Journal of Neuro-Oncology 2/2019

Effect of health disparities on overall survival of patients with glioblastoma

Zeitschrift:
Journal of Neuro-Oncology > Ausgabe 2/2019
Autoren:
Jacob J. Mandel, Michael Youssef, Jooyeon Nam, Akash J. Patel, Ali Jalali, Ethan B. Ludmir, Diane Liu, Jimin Wu, Georgina Armstrong, Jason Huse, Melissa Bondy, John F. de Groot
Wichtige Hinweise

Publisher’s Note

Springer Nature remains neutral with regard to jurisdictional claims in published maps and institutional affiliations.

Abstract

Background

Examine the potential effects of health disparities in survival of glioblastoma (GB) patients.

Methods

We conducted a retrospective chart review of newly diagnosed GB patients from 2000 to 2015 at a free standing dedicated cancer center (MD Anderson Cancer Center—MDACC) and a safety net county hospital (Ben Taub General Hospital—BT) located in Houston, Texas. We obtained demographics, insurance status, extent of resection, treatments, and other known prognostic variables (Karnofsky Score—KPS) to evaluate their role on overall GB survival (OS).

Results

We identified 1073 GB patients consisting of 177 from BT and 896 from MDACC. We found significant differences by ethnicity, insurance status, KPS at diagnosis, extent of resection, and percentage of patients receiving standard of care (SOC) between the two centers. OS was 1.64 years for MDACC patients and 1.24 years for BT patients (p < 0.0176). Only 81 (45.8%) BT patients received SOC compared to 577 (64%) of MDACC patients (p < 0.0001). However, there was no significant difference in OS for patients who received SOC, 1.84 years for MDACC patients and 1.99 years for BT patients (p < 0.4787).
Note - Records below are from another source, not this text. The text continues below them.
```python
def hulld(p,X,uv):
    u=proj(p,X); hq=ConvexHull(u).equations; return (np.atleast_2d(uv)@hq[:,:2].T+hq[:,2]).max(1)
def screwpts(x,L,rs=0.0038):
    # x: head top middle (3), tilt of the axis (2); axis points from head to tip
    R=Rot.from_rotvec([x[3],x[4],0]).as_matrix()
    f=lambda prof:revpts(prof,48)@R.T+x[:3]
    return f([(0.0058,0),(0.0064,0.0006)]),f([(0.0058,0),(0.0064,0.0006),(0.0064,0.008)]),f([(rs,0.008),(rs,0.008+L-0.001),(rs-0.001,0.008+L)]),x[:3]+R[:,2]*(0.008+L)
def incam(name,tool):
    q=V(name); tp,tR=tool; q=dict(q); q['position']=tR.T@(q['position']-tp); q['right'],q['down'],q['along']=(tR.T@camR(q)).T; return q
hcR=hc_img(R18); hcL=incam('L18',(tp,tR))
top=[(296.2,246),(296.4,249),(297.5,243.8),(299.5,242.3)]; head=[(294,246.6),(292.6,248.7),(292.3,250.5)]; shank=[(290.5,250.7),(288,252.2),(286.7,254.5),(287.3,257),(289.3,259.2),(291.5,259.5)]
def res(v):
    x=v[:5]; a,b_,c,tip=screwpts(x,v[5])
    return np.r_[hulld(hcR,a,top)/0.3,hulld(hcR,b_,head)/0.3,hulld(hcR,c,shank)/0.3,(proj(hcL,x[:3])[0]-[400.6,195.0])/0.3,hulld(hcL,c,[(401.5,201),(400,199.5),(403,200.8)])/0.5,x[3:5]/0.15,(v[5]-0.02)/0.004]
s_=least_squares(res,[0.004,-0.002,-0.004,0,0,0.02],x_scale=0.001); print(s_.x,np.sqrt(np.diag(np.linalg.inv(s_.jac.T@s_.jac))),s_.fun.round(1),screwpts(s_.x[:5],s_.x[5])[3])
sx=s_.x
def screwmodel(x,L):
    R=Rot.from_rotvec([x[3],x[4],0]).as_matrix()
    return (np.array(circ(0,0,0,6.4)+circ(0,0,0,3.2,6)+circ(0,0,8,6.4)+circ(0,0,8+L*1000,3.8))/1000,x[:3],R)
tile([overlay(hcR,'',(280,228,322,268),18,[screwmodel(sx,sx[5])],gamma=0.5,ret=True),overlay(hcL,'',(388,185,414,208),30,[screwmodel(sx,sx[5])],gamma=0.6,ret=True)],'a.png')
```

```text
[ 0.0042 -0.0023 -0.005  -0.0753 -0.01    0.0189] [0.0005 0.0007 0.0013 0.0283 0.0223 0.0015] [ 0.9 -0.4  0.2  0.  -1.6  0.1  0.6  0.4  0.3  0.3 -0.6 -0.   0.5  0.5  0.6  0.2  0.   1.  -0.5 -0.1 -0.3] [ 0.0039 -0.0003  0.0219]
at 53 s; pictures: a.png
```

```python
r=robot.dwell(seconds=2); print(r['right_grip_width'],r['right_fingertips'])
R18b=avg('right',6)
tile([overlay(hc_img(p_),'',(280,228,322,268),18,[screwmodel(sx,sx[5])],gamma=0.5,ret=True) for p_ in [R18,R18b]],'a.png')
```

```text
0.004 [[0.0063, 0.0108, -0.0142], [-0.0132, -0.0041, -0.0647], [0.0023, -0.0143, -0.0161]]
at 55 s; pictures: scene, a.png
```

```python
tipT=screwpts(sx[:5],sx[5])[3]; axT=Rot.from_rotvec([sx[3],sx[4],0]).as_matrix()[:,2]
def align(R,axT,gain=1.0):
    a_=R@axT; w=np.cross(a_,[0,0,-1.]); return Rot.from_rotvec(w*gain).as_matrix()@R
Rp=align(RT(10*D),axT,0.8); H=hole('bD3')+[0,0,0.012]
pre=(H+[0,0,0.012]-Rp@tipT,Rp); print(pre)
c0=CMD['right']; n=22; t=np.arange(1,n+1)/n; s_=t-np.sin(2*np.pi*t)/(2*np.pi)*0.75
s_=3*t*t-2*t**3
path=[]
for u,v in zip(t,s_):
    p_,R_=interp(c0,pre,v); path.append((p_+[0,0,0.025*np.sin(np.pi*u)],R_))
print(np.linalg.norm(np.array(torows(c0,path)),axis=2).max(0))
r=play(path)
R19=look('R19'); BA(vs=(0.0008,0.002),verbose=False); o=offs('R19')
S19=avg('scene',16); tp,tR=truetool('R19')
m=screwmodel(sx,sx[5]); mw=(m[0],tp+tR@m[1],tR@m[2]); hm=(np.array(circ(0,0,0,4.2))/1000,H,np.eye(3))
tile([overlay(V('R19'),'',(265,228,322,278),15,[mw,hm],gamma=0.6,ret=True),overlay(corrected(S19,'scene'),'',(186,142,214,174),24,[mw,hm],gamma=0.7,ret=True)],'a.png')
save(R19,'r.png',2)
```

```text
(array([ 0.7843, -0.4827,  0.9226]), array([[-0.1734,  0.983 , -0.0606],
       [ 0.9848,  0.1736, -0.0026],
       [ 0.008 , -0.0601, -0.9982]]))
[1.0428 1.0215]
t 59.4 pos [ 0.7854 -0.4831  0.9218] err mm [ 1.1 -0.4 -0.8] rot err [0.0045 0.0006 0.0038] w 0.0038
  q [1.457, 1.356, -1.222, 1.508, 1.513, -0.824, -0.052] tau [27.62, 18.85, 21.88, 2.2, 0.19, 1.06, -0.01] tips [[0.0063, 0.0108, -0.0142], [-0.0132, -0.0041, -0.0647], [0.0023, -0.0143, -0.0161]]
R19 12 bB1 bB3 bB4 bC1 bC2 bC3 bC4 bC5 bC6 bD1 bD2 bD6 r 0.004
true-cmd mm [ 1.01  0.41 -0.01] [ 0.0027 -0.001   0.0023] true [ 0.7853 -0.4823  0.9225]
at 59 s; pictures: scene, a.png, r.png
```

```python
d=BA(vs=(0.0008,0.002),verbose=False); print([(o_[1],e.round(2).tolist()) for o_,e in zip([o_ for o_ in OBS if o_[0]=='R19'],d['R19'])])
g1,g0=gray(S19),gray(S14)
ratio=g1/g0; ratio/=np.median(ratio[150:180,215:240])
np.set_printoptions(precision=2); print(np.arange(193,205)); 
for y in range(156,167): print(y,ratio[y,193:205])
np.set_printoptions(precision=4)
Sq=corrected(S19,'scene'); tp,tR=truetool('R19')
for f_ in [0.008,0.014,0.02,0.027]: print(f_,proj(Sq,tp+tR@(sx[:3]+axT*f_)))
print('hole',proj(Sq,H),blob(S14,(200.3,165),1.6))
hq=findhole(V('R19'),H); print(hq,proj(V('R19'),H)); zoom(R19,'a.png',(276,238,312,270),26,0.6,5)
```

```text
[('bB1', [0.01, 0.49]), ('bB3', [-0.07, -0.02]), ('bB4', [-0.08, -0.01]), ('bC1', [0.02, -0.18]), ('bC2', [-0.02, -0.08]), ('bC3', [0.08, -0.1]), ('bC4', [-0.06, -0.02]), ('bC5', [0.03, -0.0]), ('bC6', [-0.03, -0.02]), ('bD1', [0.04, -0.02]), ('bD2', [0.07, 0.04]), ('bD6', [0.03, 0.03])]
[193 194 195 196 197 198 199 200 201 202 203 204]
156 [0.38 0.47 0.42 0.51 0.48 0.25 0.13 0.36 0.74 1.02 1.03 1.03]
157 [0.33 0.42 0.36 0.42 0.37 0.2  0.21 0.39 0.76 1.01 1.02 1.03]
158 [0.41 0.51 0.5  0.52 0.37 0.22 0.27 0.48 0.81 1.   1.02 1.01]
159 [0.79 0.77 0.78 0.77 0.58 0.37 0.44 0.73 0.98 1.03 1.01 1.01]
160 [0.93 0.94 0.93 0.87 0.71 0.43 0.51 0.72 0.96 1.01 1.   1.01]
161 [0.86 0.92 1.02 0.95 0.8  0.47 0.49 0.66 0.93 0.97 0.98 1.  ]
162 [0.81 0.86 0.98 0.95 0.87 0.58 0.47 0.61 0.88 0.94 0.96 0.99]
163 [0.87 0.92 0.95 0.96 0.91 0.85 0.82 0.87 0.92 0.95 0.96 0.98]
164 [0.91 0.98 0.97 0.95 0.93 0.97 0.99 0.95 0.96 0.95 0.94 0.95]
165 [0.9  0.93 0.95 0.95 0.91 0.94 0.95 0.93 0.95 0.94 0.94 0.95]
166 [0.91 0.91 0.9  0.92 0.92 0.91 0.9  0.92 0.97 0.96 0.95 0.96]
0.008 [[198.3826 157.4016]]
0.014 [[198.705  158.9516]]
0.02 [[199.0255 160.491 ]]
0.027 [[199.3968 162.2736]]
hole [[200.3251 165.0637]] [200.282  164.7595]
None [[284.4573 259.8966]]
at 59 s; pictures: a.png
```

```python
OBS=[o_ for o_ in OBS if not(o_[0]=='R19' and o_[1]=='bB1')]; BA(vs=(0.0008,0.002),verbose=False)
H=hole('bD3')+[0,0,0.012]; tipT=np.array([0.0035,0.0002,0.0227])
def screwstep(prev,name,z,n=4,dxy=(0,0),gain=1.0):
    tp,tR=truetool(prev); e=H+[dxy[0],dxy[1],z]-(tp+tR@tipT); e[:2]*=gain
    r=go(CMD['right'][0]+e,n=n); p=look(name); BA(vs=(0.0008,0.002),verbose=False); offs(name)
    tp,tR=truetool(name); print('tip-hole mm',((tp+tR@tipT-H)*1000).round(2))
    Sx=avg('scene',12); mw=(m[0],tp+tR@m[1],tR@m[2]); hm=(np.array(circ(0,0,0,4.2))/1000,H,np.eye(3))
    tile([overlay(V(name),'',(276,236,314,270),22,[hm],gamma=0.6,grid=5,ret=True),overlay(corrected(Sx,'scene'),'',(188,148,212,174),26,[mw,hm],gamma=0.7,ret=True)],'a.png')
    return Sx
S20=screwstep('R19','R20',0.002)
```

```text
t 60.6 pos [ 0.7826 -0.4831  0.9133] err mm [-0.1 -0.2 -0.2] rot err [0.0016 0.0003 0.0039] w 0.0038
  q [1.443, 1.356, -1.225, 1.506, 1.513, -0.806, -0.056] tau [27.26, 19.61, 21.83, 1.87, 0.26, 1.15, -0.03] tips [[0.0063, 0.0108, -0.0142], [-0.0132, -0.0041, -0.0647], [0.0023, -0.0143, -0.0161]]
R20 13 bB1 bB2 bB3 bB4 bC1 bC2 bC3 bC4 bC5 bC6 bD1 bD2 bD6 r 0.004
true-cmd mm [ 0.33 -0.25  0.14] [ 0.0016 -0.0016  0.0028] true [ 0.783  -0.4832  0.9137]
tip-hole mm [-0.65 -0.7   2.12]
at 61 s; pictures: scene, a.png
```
Of the 96 BT patients who did not receive SOC, 29 (30%) had KPS less than 70 at time of diagnosis and 77 (80%) lacked insurance.

Conclusions

GB patients treated at a safety net county hospital had similar OS compared to a free standing comprehensive cancer center when receiving SOC. County hospital patients had poorer KPS at diagnosis and were often lacking health insurance affecting their ability to receive SOC.